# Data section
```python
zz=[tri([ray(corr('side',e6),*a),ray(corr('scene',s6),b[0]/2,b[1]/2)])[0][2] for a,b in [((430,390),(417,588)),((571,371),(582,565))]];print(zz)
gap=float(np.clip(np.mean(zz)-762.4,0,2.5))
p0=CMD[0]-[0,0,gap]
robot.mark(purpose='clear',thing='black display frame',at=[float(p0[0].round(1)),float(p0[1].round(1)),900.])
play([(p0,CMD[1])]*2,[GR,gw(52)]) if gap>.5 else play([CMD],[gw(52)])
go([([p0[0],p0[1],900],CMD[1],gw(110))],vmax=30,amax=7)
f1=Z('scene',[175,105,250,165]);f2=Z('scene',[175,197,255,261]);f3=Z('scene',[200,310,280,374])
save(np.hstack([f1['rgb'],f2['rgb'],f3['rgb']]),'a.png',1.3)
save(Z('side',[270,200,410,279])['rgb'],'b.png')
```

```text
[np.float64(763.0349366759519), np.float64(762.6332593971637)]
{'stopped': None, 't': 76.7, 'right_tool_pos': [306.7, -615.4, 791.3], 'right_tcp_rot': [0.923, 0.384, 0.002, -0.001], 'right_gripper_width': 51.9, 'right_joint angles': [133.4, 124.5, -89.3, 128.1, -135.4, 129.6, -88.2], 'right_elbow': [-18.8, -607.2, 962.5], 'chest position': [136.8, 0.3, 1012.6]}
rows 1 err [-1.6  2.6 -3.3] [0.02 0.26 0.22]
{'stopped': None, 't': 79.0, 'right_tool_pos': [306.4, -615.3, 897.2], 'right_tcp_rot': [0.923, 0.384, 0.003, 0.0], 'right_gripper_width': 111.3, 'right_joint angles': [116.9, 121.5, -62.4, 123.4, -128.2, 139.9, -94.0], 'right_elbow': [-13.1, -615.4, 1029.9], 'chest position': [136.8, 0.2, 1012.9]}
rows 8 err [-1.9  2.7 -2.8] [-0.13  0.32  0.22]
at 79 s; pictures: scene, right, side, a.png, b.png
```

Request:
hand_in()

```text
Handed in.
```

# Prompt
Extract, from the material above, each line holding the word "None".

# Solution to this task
{'stopped': None, 't': 76.7, 'right_tool_pos': [306.7, -615.4, 791.3], 'right_tcp_rot': [0.923, 0.384, 0.002, -0.001], 'right_gripper_width': 51.9, 'right_joint angles': [133.4, 124.5, -89.3, 128.1, -135.4, 129.6, -88.2], 'right_elbow': [-18.8, -607.2, 962.5], 'chest position': [136.8, 0.3, 1012.6]}
{'stopped': None, 't': 79.0, 'right_tool_pos': [306.4, -615.3, 897.2], 'right_tcp_rot': [0.923, 0.384, 0.003, 0.0], 'right_gripper_width': 111.3, 'right_joint angles': [116.9, 121.5, -62.4, 123.4, -128.2, 139.9, -94.0], 'right_elbow': [-13.1, -615.4, 1029.9], 'chest position': [136.8, 0.2, 1012.9]}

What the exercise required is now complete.